Раннее утро. Он проснулся и широко открыл глаза. Брр-р! Холодно! Он чихнул. «Быстрей одевайся, иначе замерзнешь!» — говорит мать, подавая ему теплую куртку. Рукава у куртки короткие, хотя их уже не раз надставляли. «Понятно, что холодно, — осень берет свое!» — продолжает мать. Значит, осень! Почему снова осень? На землю падают листья, деревья станут совсем голыми. Наступит зима. И подуют ветра… В прошлом году Ни Цзао впервые пошел в школу. Как-то зимним утром он добирался до школы в темноте, почти ощупью. Ему в лицо дул сильный северо-западный ветер. Мальчик продрог и в конце концов заплакал. Слезы заливали лицо, и он пытался вытереть их рукой. От холода Ни Цзао обмочился. Он почувствовал, как горячая струйка жидкости стекает по ноге — сейчас это, наверное, единственная теплая часть его тела… Учитель не сделал ему никаких замечаний, мальчишки из класса не стали смеяться над ним. Учитель лишь сказал: «Да, нынче очень холодно. Все возвращайтесь домой, уроков не будет!» Он добавил, что у школы нет денег на уголь. Когда Ни Цзао, вернувшись домой, рассказал о случившемся, мать, бабушка, тетя бросились его обнимать, будто он совершил подвиг.

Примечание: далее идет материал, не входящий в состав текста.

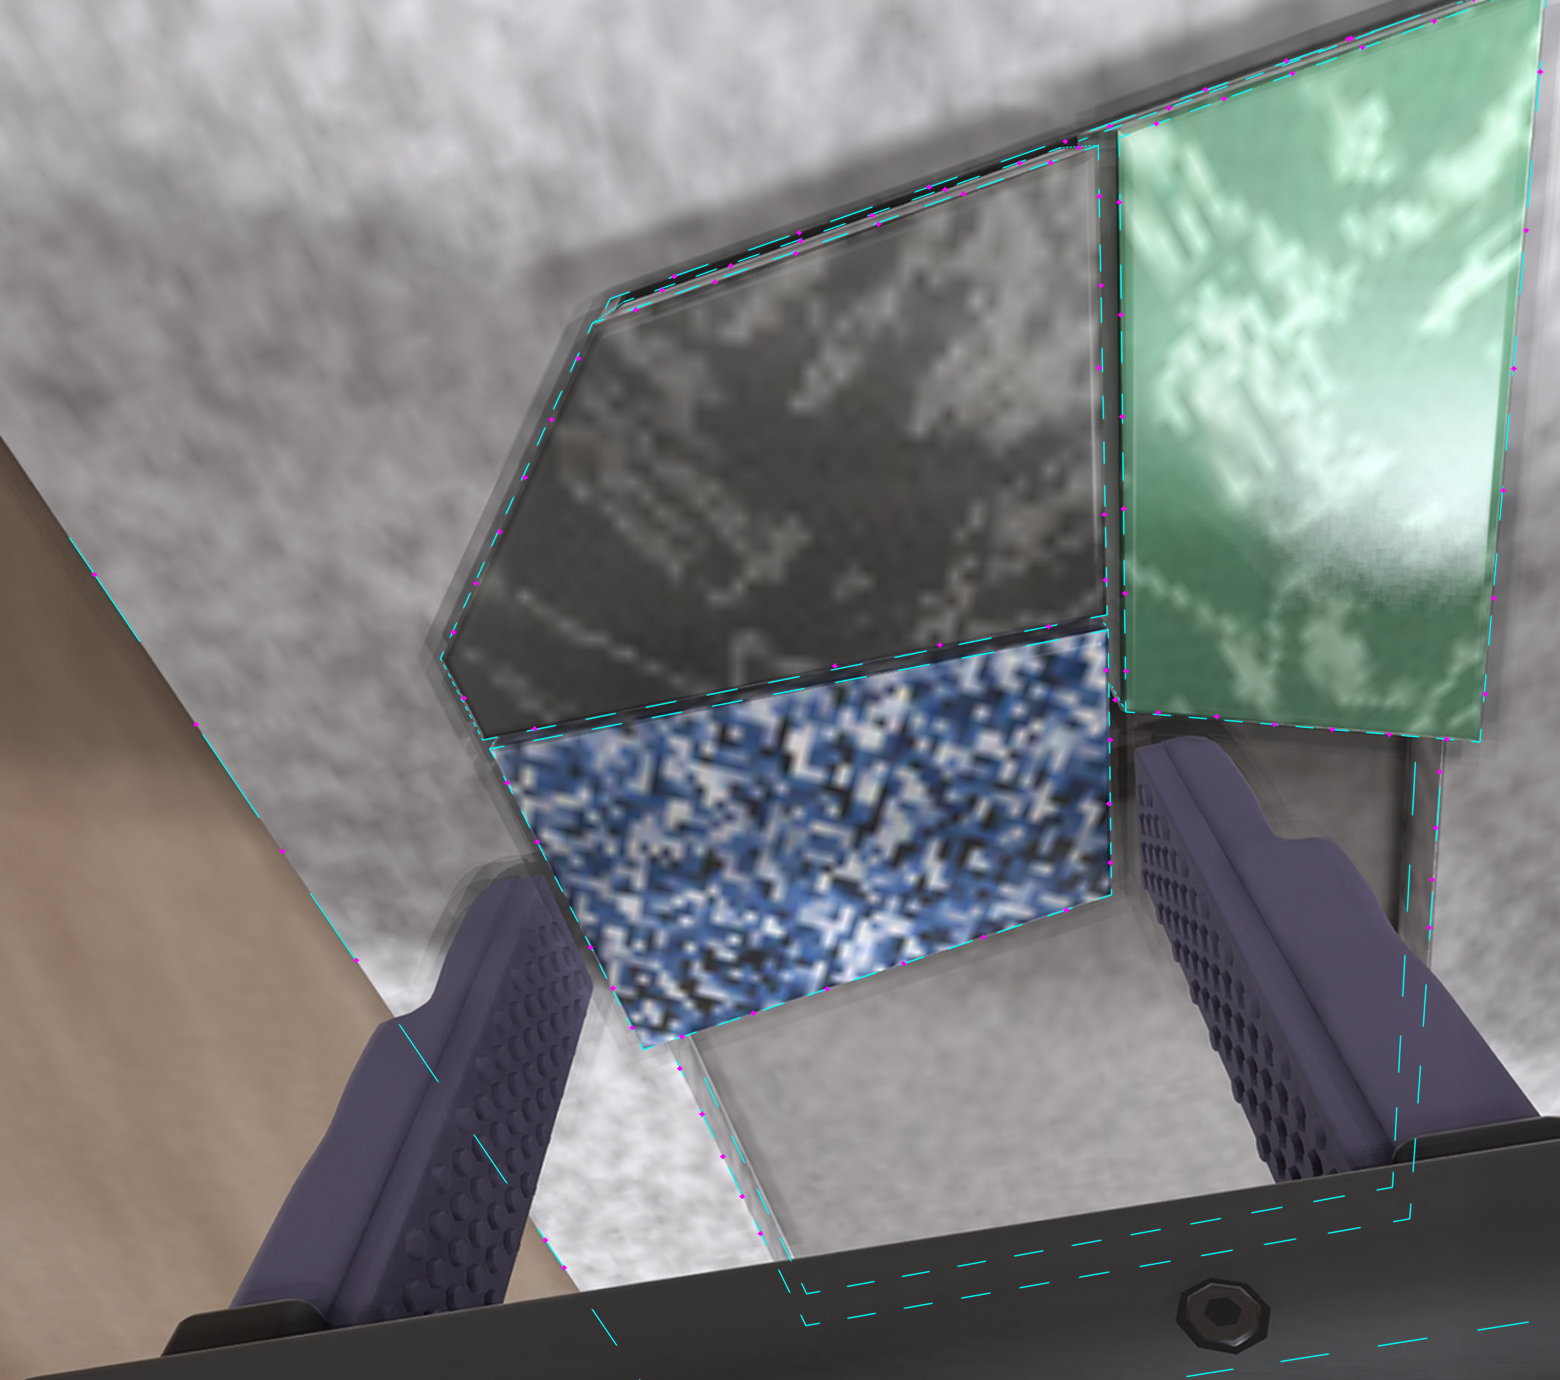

Но зато до чего хорошо летом! Правда, иногда бывает слишком жарко. Лег на кан, и подушка тут же становится влажной от пота. Если бы не жара, летом было бы здорово… А как было бы хорошо, если бы люди никогда не болели, у них бы не поднималась температура, если бы они не ссорились и никогда не умирали. Спустя примерно полгода после того, как Ни Цзао начал ходить в школу, он стал понимать смысл слова «смерть». Наступит день, когда умрут его мать, тетя, бабушка, когда умрет он сам. От этой мысли его охватывала печаль, но он знал, что о смерти лучше не говорить. Хорошему мальчику и примерному ученику это не положено.

Он и правда хороший мальчик. Об этом твердит не только учитель, но и все однокашники. Эти же слова он слышит от отца, матери, тети и бабушки, от соседей и гостей, которые приходят в их дом. Когда он встает с постели, мать, протягивая ему одежду, говорит: «Мой хороший мальчик!» Если весь мир твердит, что он хороший мальчик, разве он может быть иным?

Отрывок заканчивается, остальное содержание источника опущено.